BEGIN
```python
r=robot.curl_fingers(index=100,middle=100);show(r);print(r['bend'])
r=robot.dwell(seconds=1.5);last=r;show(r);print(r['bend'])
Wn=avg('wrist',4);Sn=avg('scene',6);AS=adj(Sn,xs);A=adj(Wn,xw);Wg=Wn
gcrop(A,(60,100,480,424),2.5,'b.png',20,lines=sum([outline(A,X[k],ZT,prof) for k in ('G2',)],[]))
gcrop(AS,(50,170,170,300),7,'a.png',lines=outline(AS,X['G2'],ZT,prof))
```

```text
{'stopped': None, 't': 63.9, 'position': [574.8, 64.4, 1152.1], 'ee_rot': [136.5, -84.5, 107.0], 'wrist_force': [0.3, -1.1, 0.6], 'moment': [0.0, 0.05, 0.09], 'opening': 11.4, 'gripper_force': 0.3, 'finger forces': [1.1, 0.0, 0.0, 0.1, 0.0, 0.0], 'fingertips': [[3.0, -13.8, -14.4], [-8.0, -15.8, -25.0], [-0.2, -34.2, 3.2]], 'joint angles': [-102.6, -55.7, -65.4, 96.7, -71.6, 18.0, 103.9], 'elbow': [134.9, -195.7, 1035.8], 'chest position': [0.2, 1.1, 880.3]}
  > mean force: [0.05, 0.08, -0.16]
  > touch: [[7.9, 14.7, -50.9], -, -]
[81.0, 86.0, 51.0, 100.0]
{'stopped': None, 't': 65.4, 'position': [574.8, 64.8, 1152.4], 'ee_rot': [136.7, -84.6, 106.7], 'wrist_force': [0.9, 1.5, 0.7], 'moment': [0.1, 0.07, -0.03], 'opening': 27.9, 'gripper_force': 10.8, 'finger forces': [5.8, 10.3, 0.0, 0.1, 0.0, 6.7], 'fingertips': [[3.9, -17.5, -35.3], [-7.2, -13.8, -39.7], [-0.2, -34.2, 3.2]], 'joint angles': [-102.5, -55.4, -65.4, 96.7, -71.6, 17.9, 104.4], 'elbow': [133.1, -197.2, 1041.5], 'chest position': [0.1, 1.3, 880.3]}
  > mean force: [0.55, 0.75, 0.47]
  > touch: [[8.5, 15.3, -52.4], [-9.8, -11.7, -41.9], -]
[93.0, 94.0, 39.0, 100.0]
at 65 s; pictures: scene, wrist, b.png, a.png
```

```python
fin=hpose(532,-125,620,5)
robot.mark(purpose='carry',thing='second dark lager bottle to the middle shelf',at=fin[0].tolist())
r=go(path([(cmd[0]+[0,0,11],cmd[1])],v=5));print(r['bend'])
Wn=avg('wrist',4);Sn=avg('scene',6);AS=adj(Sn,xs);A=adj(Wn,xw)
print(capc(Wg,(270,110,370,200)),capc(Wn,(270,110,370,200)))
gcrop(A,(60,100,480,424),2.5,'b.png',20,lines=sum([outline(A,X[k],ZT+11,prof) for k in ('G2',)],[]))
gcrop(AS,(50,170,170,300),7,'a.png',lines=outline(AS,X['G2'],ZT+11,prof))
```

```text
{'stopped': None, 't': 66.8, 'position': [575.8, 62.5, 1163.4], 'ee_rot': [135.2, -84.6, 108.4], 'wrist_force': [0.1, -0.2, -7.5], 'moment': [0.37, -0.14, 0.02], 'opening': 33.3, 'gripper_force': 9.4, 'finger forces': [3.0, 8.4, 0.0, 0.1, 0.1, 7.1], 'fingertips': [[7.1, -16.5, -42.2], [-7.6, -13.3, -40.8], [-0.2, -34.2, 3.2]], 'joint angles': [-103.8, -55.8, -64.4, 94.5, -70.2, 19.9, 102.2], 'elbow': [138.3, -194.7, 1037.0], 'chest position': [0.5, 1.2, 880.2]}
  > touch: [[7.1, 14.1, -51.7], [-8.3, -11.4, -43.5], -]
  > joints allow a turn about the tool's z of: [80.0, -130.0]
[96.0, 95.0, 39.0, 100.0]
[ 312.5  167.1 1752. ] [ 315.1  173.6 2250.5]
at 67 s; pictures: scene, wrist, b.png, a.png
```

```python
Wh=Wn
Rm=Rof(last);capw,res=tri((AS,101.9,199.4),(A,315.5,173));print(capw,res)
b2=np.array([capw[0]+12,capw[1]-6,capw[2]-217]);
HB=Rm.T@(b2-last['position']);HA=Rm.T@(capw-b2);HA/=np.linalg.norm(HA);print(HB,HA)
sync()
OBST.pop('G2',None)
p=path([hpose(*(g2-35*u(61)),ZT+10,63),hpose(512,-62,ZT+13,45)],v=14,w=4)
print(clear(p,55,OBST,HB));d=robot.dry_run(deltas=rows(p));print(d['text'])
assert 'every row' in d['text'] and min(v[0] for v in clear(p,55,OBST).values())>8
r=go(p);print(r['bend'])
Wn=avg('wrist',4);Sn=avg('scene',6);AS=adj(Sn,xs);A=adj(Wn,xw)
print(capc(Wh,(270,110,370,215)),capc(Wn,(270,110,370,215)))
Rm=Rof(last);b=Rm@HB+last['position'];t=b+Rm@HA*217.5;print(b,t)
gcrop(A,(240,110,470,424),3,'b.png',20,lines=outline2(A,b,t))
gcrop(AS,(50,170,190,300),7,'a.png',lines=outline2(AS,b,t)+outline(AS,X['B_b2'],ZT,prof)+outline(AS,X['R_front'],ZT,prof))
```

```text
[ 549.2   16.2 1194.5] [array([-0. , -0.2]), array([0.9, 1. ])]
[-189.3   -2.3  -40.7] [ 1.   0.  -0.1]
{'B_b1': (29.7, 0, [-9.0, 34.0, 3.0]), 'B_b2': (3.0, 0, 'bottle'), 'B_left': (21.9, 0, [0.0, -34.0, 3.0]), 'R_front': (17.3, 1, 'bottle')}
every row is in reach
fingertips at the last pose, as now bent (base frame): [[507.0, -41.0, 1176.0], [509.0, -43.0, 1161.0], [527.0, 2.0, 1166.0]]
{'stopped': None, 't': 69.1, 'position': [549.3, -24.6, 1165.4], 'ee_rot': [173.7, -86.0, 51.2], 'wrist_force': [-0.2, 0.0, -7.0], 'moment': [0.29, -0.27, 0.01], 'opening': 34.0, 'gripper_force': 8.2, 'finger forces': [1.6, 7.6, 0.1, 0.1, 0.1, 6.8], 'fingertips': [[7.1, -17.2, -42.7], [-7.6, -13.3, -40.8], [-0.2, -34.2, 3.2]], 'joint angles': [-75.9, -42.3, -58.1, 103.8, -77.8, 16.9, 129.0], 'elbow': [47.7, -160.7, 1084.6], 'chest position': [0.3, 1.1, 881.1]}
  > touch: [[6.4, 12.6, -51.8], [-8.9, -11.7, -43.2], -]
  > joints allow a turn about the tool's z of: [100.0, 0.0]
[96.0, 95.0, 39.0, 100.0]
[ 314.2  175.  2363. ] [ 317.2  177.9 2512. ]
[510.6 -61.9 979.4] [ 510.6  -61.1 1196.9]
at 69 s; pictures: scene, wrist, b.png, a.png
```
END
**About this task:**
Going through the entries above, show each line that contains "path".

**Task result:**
r=go(path([(cmd[0]+[0,0,11],cmd[1])],v=5));print(r['bend'])
p=path([hpose(*(g2-35*u(61)),ZT+10,63),hpose(512,-62,ZT+13,45)],v=14,w=4)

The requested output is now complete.